Washington Irving (1783-1859)

Author, Essayist, Biographer, Editor, Artist, Diplomat
Born April 3, 1783, New York, New York
Died November 28, 1859, Sunnyside, Tarrytown, New York

Washington Irving enjoyed a long and varied career full of travel, literary success, wide friendship, and celebrity. He is considered the first American man of letters and one of the first (if not indeed the first) American writer to make his living solely with his pen. Despite being a biographer of George Washington (for whom he was named), Christopher Columbus, and Oliver Goldsmith and despite serving with the American legation in London and other diplomatic posts, Irving is best known today as the author of two stories, "Rip Van Winkle" and "The Legend of Sleepy Hollow." If you cast the net of weird fiction widely enough, you'll catch both tales. The latter of the two even found its way into the twentieth-century magazine Weird Tales.
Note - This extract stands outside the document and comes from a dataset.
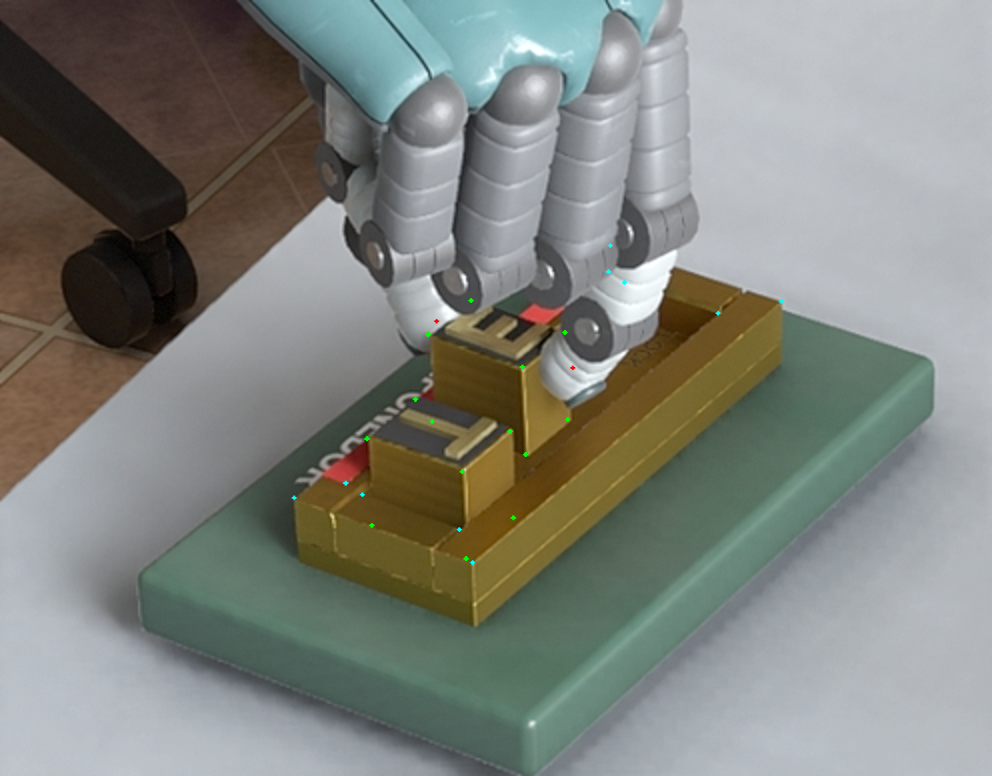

You'll find Irving's biography in any number of places, on the Internet or at the library. Instead of the broad facts on his life, I'll include here some trivia:
  • Born in the last year of the Revolutionary War (Wikipedia erroneously claims 1783 as the last year of the American Revolution), Washington Irving was named for George Washington, whom he met at age six and about whom he wrote a monumental five-volume biography.
  • Irving was active even into his seventies. He died in his sleep at age seventy-six in November 1859, a month after John Brown's raid on Harper's Ferry. With that, Irving can be said to have lived his entire life bracketed by the two great wars of American revolution.
  • Washington Irving is credited with coining the phrase "the almighty dollar"; with popularizing the name "Gotham" for his native New York City, thus providing Batman with a name for his own city; and with asserting that Europeans in the time of Columbus believed that the world is flat.
  • In using the pseudonym "Dietrich Knickerbocker," Irving lent his name to the NBA basketball team the New York Knickerbockers, or Knicks.
  • Irving is also responsible for an early image of Santa Claus as a man carried aloft in a flying wagon. Charles Dickens (another teller of weird tales) was indebted to Irving and his version of Christmas in Dickens' Christmas Carol. (You might say that the debt was passed through the generations to include the author Seabury Quinn and his 1938 Weird Tales story "Roads.")
  • Irvington, established in 1870 and now a neighborhood in east Indianapolis, was named for Irving as well. Weird Tales author Catherine L. Moore grew up in Irvington before moving farther west towards downtown Indianapolis.
  • Irving wrote four stories that appeared in Weird Tales magazine. "The Legend of Sleepy Hollow" is the most famous of these and received the Disney treatment in 1949. Less well known is that "The Legend of the Moor's Legacy" has also appeared in an animated version. (I just found out about it ten minutes ago.) It's in Russian and was made in 1959. You can watch it on a website called Daily Motion, here.
Washington Irving's Stories in Weird Tales
"The Lady of the Velvet Collar" (Feb. 1927; reprinted in Magazine of Horror, Apr. 1965; originally entitled "The Adventure of the German Student")
"The Legend of the Moor's Legacy" (Mar. 1928)
"The Specter Bridegroom" (June 1928)
"The Legend of Sleepy Hollow" (Nov. 1928)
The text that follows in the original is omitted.